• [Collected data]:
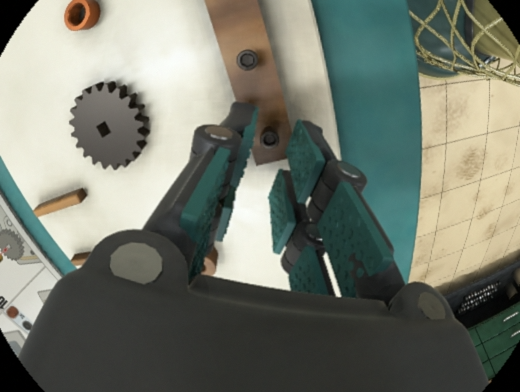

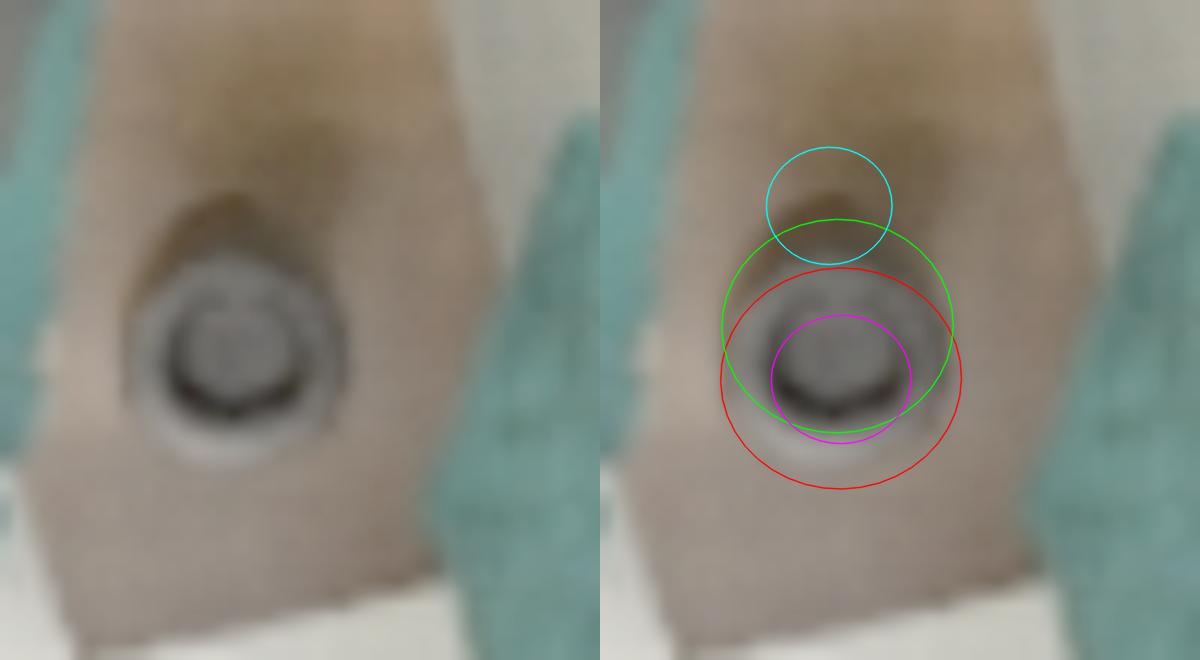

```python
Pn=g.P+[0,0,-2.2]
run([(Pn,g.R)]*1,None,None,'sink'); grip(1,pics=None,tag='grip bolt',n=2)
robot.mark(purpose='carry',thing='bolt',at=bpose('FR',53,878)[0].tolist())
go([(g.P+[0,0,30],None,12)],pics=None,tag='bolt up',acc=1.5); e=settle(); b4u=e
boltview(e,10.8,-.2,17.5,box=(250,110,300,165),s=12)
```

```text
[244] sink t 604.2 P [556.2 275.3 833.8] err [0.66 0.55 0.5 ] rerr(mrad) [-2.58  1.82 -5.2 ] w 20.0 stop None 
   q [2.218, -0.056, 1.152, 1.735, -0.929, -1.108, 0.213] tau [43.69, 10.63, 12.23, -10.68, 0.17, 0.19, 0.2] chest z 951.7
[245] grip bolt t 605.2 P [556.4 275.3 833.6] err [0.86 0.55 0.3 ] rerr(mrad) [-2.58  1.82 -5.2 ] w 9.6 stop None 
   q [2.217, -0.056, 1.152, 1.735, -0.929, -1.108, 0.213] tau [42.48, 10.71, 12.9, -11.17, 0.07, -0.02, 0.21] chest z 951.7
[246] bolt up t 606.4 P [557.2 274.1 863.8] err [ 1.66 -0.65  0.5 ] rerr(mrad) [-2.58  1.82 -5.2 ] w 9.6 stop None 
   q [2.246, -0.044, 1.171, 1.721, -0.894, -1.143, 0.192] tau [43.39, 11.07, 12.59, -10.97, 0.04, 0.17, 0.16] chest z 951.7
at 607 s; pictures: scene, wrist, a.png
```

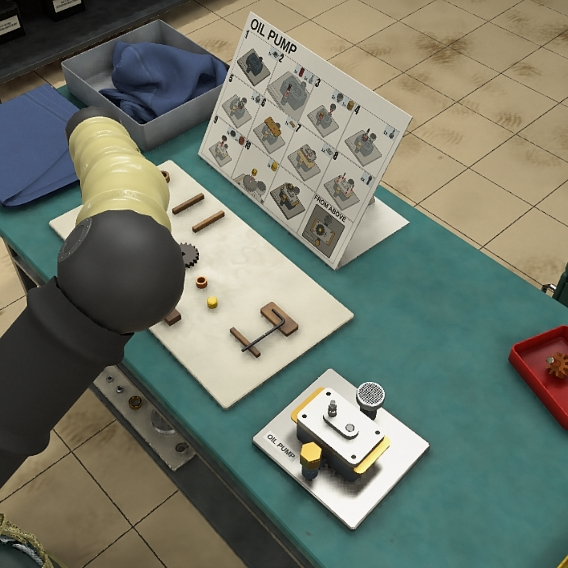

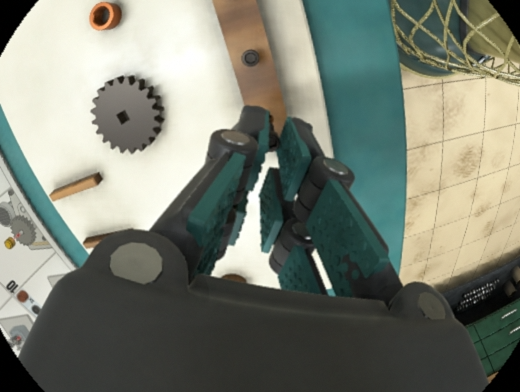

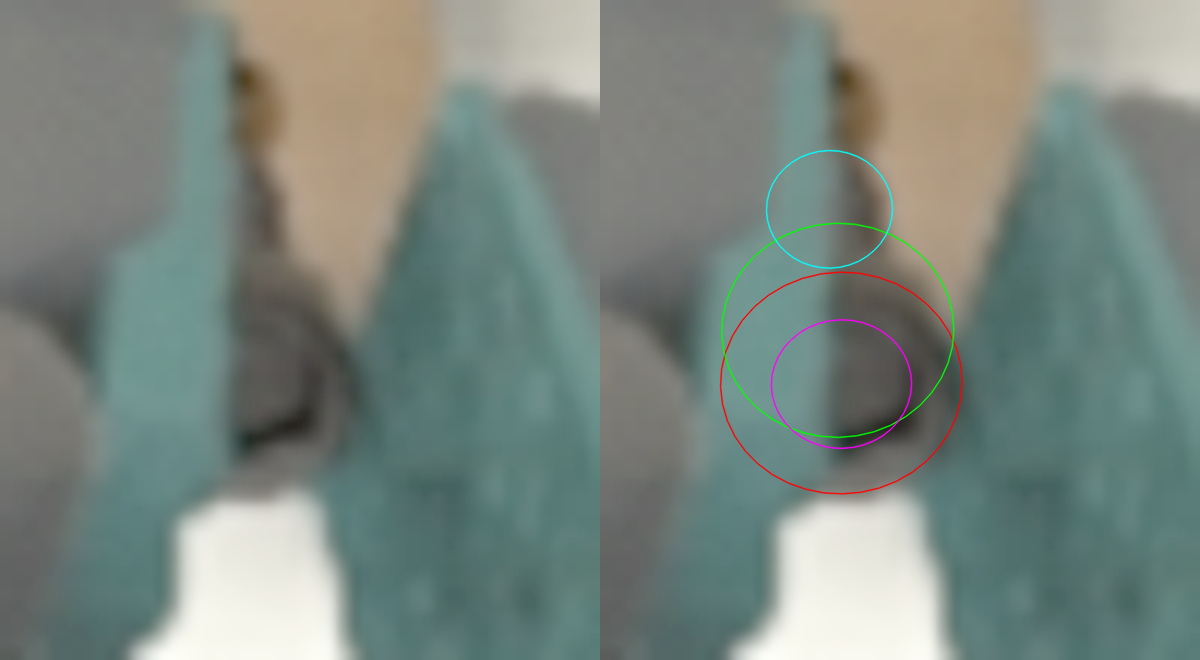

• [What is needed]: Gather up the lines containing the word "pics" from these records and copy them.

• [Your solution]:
run([(Pn,g.R)]*1,None,None,'sink'); grip(1,pics=None,tag='grip bolt',n=2)
go([(g.P+[0,0,30],None,12)],pics=None,tag='bolt up',acc=1.5); e=settle(); b4u=e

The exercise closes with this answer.